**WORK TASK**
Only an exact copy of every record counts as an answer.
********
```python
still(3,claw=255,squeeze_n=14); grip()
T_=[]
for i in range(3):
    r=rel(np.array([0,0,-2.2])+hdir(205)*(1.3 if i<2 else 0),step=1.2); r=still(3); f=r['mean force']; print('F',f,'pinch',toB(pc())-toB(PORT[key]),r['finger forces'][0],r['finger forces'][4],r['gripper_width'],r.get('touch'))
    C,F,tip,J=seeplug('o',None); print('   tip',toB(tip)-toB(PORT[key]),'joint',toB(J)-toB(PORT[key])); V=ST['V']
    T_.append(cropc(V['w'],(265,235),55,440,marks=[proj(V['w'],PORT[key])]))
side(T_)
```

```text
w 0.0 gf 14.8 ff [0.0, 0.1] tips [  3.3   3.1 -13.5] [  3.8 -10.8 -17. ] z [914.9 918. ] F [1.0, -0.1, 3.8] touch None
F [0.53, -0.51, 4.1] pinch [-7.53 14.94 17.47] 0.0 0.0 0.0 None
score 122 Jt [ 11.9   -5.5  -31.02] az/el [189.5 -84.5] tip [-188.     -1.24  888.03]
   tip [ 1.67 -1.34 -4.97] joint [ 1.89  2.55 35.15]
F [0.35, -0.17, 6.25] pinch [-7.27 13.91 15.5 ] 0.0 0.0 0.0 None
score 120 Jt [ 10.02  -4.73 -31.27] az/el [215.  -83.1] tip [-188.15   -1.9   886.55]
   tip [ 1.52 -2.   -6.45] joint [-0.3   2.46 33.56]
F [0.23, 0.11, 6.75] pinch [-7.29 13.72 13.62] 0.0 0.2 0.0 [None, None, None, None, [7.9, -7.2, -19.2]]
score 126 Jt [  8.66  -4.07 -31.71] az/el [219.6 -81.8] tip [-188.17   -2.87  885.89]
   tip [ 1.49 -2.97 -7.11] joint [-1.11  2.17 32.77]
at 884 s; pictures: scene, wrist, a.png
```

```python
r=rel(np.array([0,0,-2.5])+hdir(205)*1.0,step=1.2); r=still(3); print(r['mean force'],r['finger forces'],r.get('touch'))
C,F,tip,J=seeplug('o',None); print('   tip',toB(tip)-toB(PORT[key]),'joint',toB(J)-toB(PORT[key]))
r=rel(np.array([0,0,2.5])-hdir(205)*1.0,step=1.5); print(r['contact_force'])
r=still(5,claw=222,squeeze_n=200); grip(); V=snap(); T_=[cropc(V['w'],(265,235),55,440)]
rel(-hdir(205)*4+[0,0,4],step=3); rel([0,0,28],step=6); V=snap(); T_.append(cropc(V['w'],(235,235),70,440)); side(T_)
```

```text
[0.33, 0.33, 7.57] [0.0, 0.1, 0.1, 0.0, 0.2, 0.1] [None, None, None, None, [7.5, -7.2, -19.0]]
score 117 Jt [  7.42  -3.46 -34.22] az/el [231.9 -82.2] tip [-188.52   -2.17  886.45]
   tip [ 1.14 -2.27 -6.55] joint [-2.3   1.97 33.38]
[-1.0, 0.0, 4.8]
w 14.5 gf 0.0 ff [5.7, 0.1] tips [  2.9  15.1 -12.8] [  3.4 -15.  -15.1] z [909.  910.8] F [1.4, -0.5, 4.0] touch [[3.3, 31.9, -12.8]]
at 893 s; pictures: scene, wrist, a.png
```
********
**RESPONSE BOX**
```python
still(3,claw=255,squeeze_n=14); grip()
T_=[]
for i in range(3):
    r=rel(np.array([0,0,-2.2])+hdir(205)*(1.3 if i<2 else 0),step=1.2); r=still(3); f=r['mean force']; print('F',f,'pinch',toB(pc())-toB(PORT[key]),r['finger forces'][0],r['finger forces'][4],r['gripper_width'],r.get('touch'))
    C,F,tip,J=seeplug('o',None); print('   tip',toB(tip)-toB(PORT[key]),'joint',toB(J)-toB(PORT[key])); V=ST['V']
    T_.append(cropc(V['w'],(265,235),55,440,marks=[proj(V['w'],PORT[key])]))
side(T_)
```

```text
w 0.0 gf 14.8 ff [0.0, 0.1] tips [  3.3   3.1 -13.5] [  3.8 -10.8 -17. ] z [914.9 918. ] F [1.0, -0.1, 3.8] touch None
F [0.53, -0.51, 4.1] pinch [-7.53 14.94 17.47] 0.0 0.0 0.0 None
score 122 Jt [ 11.9   -5.5  -31.02] az/el [189.5 -84.5] tip [-188.     -1.24  888.03]
   tip [ 1.67 -1.34 -4.97] joint [ 1.89  2.55 35.15]
F [0.35, -0.17, 6.25] pinch [-7.27 13.91 15.5 ] 0.0 0.0 0.0 None
score 120 Jt [ 10.02  -4.73 -31.27] az/el [215.  -83.1] tip [-188.15   -1.9   886.55]
   tip [ 1.52 -2.   -6.45] joint [-0.3   2.46 33.56]
F [0.23, 0.11, 6.75] pinch [-7.29 13.72 13.62] 0.0 0.2 0.0 [None, None, None, None, [7.9, -7.2, -19.2]]
score 126 Jt [  8.66  -4.07 -31.71] az/el [219.6 -81.8] tip [-188.17   -2.87  885.89]
   tip [ 1.49 -2.97 -7.11] joint [-1.11  2.17 32.77]
at 884 s; pictures: scene, wrist, a.png
```

```python
r=rel(np.array([0,0,-2.5])+hdir(205)*1.0,step=1.2); r=still(3); print(r['mean force'],r['finger forces'],r.get('touch'))
C,F,tip,J=seeplug('o',None); print('   tip',toB(tip)-toB(PORT[key]),'joint',toB(J)-toB(PORT[key]))
r=rel(np.array([0,0,2.5])-hdir(205)*1.0,step=1.5); print(r['contact_force'])
r=still(5,claw=222,squeeze_n=200); grip(); V=snap(); T_=[cropc(V['w'],(265,235),55,440)]
rel(-hdir(205)*4+[0,0,4],step=3); rel([0,0,28],step=6); V=snap(); T_.append(cropc(V['w'],(235,235),70,440)); side(T_)
```

```text
[0.33, 0.33, 7.57] [0.0, 0.1, 0.1, 0.0, 0.2, 0.1] [None, None, None, None, [7.5, -7.2, -19.0]]
score 117 Jt [  7.42  -3.46 -34.22] az/el [231.9 -82.2] tip [-188.52   -2.17  886.45]
   tip [ 1.14 -2.27 -6.55] joint [-2.3   1.97 33.38]
[-1.0, 0.0, 4.8]
w 14.5 gf 0.0 ff [5.7, 0.1] tips [  2.9  15.1 -12.8] [  3.4 -15.  -15.1] z [909.  910.8] F [1.4, -0.5, 4.0] touch [[3.3, 31.9, -12.8]]
at 893 s; pictures: scene, wrist, a.png
```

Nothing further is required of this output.